YOUR SOLIN GENERATED RECIPE
Fire-Roasted Quinoa Stuffed Bell Peppers
Savor the vibrant flavors of fire-roasted tomatoes combined with lean ground turkey, fluffy quinoa, and hearty black beans, all nestled within a roasted bell pepper. This dish is a celebration of wholesome ingredients and bold spices, delivering both satisfying protein and a symphony of Southwest-inspired flavors.
INGREDIENTS
1 large Red Bell Pepper
4 ounces Lean Ground Turkey
1/2 cup Cooked Quinoa
1/4 cup Black Beans
1/4 cup Fire-Roasted Diced Tomatoes
1/4 small Yellow Onion (diced)
1 clove Garlic (minced)
1 teaspoon Olive Oil
1/2 teaspoon Ground Cumin
1/2 teaspoon Chili Powder
Salt and Pepper to taste
PREPARATION
Preheat your oven to 375°F.
Slice the top off the bell pepper and remove seeds and membranes. Set aside.

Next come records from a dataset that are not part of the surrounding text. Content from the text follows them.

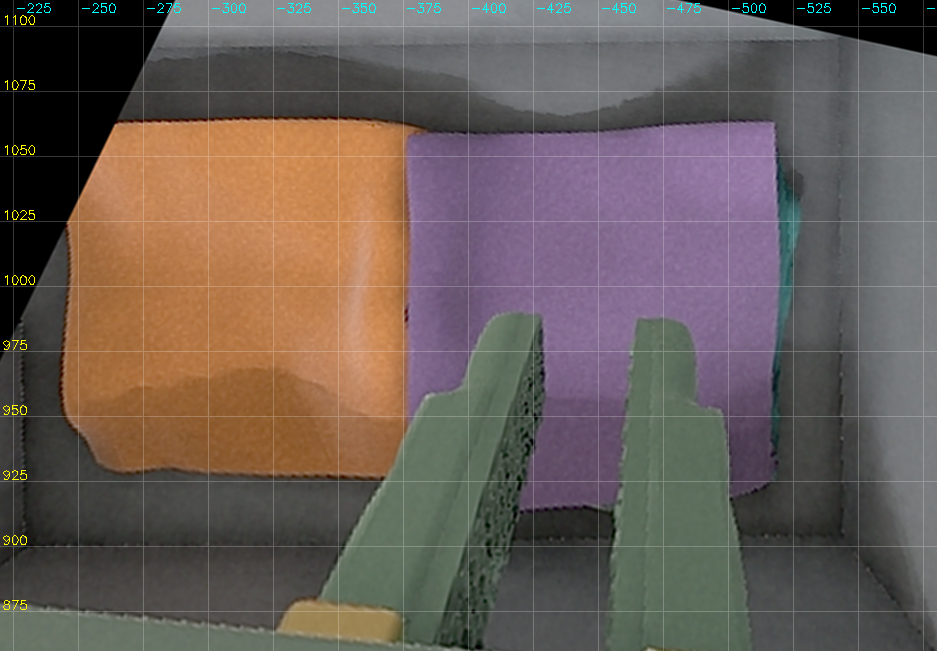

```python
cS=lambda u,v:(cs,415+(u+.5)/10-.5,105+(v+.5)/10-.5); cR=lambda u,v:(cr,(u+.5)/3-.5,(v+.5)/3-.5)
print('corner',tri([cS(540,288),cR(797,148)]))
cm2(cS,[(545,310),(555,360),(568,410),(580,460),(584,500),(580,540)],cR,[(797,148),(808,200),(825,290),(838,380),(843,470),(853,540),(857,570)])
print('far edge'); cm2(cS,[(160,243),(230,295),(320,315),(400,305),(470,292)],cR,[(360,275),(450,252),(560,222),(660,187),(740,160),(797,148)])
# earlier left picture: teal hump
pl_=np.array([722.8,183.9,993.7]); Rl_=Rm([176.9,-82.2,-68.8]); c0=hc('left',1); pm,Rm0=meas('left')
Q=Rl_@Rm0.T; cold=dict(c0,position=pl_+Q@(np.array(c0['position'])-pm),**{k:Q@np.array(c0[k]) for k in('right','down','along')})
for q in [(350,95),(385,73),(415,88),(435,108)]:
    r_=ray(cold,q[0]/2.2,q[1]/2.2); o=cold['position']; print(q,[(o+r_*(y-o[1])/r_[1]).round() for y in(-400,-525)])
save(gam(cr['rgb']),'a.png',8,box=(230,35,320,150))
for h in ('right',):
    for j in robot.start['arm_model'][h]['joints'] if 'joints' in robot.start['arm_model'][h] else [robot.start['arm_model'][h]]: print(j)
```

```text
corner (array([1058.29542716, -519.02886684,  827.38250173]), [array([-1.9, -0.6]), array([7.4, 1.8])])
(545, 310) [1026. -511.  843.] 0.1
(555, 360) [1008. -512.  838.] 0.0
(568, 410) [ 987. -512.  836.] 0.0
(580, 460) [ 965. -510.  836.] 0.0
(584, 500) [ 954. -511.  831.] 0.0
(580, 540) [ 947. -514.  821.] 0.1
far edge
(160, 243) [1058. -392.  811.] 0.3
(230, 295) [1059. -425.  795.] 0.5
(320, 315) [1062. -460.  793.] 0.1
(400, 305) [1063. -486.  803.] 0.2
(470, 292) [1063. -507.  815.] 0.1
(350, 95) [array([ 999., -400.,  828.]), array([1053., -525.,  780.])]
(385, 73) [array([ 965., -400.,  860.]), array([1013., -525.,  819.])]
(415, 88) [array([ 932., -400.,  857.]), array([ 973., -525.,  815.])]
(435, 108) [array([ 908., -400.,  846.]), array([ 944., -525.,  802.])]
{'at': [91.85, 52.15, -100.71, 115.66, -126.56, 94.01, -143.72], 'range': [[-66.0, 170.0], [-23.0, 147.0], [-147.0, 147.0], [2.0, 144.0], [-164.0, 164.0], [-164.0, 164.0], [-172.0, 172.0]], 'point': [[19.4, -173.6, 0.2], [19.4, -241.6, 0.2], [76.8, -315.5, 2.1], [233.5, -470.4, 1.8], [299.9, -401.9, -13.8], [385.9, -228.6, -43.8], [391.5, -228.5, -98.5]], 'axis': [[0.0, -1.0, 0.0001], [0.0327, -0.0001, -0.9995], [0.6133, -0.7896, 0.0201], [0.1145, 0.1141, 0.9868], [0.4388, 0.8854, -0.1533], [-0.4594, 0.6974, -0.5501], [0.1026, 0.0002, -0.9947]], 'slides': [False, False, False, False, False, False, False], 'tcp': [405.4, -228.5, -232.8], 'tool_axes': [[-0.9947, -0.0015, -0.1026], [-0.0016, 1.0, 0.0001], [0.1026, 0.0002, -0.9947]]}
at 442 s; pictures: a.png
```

In a skillet over medium heat, warm the olive oil and sauté the diced onion until softened, about 3 minutes.
Add minced garlic, ground cumin, and chili powder to the onions; stir until fragrant, about 1 minute.
Add the lean ground turkey to the skillet and cook until browned and fully cooked, breaking it up with a spatula.
Stir in the cooked quinoa, black beans, and fire-roasted diced tomatoes. Season with salt and pepper, and let the mixture warm for 2 minutes.
Fill the hollowed bell pepper with the turkey and quinoa mixture.
Place the stuffed pepper in a baking dish and cover loosely with foil.
Bake in the preheated oven for 25-30 minutes, or until the pepper is tender.
Remove from the oven and let it cool for a few minutes before serving.